Q. I'd like to start a business that supports local food producers in my area and use the profits to promote their produce. I've been told this is a form of social enterprise – where can I find out more?

A. What you propose could indeed be set up and operated as a social enterprise – a business that has a social objective as its primary aim and that reinvests any profits it makes for that purpose. You can read an overview about social enterprise on the Cabinet Office website ( www.cabinetoffice.gov.uk) and the Social Enterprise Coalition provides a comprehensive guide which is available on their website ( www.socialenterprise.org.uk).



Q. Having watched Dragons' Den I am inspired to try and raise investment for my new business venture. Where can I find "Dragons" in real life?

A. While Dragons' Den has raised the profile of equity finance (raising money by selling shares in your company), its format does not reflect how all investors operate. In real life, you should look for "Angels" rather than "Dragons". Business Angels are wealthy individuals who make investments in early-stage companies. Also, they can often provide practical advice that will really help your venture. Many Business Angels act in groups and there may well be a network near where you live.
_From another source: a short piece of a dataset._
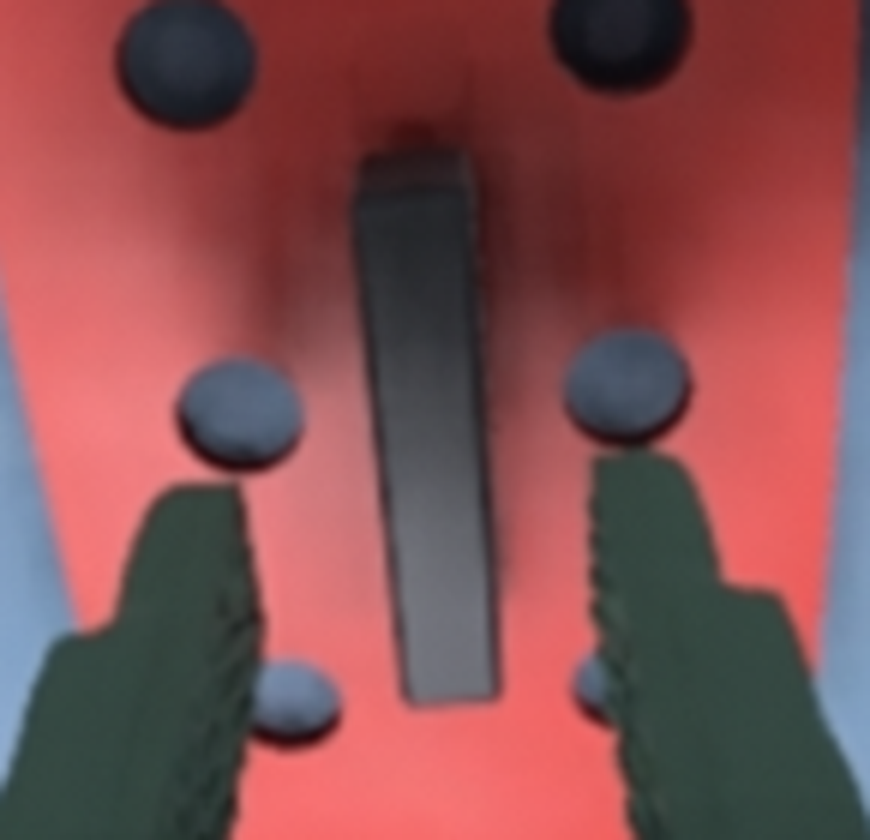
The easiest way to find out is to speak with your local Business Link Adviser – visit the Business Link website ( www.businesslink.gov.uk) and enter your postcode.



Q. I have completed an MBA and would like advice as to whether it would be good to get some experience before starting my own business (perhaps with a franchise) or to jump straight in?
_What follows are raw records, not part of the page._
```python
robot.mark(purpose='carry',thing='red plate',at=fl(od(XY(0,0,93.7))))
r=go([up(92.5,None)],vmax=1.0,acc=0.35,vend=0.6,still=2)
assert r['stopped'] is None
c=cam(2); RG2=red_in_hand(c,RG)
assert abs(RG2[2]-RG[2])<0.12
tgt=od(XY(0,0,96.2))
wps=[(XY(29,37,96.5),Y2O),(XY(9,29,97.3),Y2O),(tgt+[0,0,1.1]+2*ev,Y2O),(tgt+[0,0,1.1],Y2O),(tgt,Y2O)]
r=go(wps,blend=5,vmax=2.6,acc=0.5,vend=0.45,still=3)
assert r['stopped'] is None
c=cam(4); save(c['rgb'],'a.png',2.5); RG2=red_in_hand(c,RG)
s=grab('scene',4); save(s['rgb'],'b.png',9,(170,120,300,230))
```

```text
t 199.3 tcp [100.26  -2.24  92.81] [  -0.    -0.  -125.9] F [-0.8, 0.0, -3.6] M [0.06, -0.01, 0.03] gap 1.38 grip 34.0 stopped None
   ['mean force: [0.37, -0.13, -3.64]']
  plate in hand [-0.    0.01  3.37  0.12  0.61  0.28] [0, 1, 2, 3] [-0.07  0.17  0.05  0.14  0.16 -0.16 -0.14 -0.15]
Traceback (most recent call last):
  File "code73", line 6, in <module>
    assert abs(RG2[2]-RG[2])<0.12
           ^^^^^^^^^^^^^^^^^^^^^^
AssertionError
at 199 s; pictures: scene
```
A. While the Master of Business Administration (MBA) is undoubtedly a fine business education, it is geared more towards training senior managers rather than entrepreneurs. Having said that, a franchise business may be too restrictive for someone with your business knowledge. A sensible approach would be to find a young business with growth potential for you to work within as part of a team; for example, a "high-tech, high-growth" business. A good starting place would be the university where you undertook your MBA since researchers are often looking for business people to help commercialise their ideas – talk to the technology transfer office. Gaining experience of building a business around someone else's ideas would be good preparation for later building a business around your own ideas. One conference that matches inventors with business people like yourself (and, indeed, with investors) is Venturefest. The 2008 conference will be held in Oxford on 30 June and 1 July and is free to all (see www.venturefest.com).



Q. Where can I find out about the tax advantages available when starting up in business?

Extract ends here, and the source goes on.